The Hoosiers ended up playing two games at The Atlantis resort in the Bahamas, where they won two show matches against the Serbian professional club BC Mega, giving Woodson a head start into the fall. It helped IU get started on the road to its first trip to the NCAA Tournament since 2016.
It was actually Matt’s job at IU last year. He was paid $ 400,000 to help guide Woodson further as he learned about the college part of coaching college basketball. Matta purposefully stayed away from the public over the past year while in the position, but said taking the job and being part of a college program again inspired him to return to coaching after five years away .
“This year, being around it, but not in it, was really good for me,” Matta said. “Sitting in meetings and watching training and learning a disproportionate amount of basketball from Woody, that kind of got me started again.”
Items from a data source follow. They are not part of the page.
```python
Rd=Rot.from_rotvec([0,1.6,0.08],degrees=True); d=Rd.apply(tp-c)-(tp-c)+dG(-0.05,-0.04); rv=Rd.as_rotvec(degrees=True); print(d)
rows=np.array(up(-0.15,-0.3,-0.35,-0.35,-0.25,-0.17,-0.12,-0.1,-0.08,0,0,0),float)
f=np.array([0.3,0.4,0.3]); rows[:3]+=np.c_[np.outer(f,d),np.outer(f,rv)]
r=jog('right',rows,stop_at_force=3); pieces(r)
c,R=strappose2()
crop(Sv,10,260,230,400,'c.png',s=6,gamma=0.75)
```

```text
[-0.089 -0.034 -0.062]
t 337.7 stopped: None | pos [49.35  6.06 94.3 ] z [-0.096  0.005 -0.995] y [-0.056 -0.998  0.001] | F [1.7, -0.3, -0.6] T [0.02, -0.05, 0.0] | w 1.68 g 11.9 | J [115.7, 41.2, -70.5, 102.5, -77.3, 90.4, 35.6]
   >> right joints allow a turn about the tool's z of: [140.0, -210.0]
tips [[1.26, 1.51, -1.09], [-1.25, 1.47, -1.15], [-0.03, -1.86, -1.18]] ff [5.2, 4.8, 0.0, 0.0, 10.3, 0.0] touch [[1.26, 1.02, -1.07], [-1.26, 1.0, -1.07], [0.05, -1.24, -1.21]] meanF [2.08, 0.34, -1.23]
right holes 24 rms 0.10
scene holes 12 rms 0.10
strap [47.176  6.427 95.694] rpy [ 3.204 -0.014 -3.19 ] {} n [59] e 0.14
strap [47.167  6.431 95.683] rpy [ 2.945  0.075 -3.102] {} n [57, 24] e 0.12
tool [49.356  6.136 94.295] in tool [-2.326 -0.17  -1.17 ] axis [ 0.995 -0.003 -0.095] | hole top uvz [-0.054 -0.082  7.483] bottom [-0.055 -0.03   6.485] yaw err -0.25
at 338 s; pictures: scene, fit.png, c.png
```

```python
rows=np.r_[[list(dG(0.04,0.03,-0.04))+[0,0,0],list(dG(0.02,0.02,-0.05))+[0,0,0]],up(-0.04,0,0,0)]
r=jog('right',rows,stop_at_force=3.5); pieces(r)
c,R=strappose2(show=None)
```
The job was the creation of IU athletics director Scott Dolson, who said he came up with it after his discussion with Woodson in New York when he approached Woodson about the job. Woodson called himself a collaborator and indicated he wanted to have a relationship with Dolson similar to the one he had with Glenn Grunwald, who was his teammate at IU and then general manager when Woodson was the head coach of the New York Knicks. Dolson realized that he could not work with Woodson on a constant basis because of his responsibilities to the rest of the department, but decided that Matta would fit the role perfectly.
Matta said he attended staff meetings and attended training every day. At meetings, staff often watched movies together sometimes for scout purposes, but other times because Woodson looked for innovative plays and concepts and discussed with staff whether concepts he saw other teams try would work for IU. Matta was part of these debates. He was an obvious presence at the goal scorer’s table at every match. He said, however, that he mostly left the pitch on the field to Woodson and his assistants.
“I did not have a wealth of input into what was going on, only the nights they won,” said the typically crooked Matta, pausing to see if anyone understood what he was just saying. “It was a joke. I know what Indiana fans are like. I was not trying to get credit there.”

Matt’s contribution was to help Woodson learn the parts of the job he could not have learned from all those years in the NBA. Woodson might have had to plan the game to stop LeBron James, but he had never before had to flip through the NCAA Rulebook to learn about the mysterious rules of what he was allowed to do when recruiting. His NBA connections were endless, but he did not have the same number of contacts for coaches who wanted to stay in the college game, and he had not been to summer travel events where he could see those coaches work.
But Matta had been doing all these things for decades, so he gave that insight.
“Woody would do what Woody would do, but only in the form of (teaching him) the college game,” Matta said. “Helping him put together a staff. Helping him with job responsibilities, that kind of thing … He did not know very much about recruitment, the rules, the rules.”
Woodson has admitted to being a novice in that regard. He told a news conference before the IU’s First Four NCAA Tournament match against Wyoming in March that he found the NCAA compliance test “tricky” and often had to be told things he suggested – such as picking up recruits to visit with a private jet. – were not legal under NCAA rules.
“A lot of it was just recruiting what he could and what he couldn’t,” Matta said. “Like, on an unofficial visit, we can not leave campus. He would say, ‘Let’s take him to dinner.’ We have to say, ‘No, no, we can not leave campus.'”
But annoyed as Woodson might have been over the rules, Matta said he was receptive to having them explained so he did not encounter them.
“He was amazing because he wanted to learn,” Matta said. “Some of those guys do not want to learn. Mike wants to know everything that goes on in the program.”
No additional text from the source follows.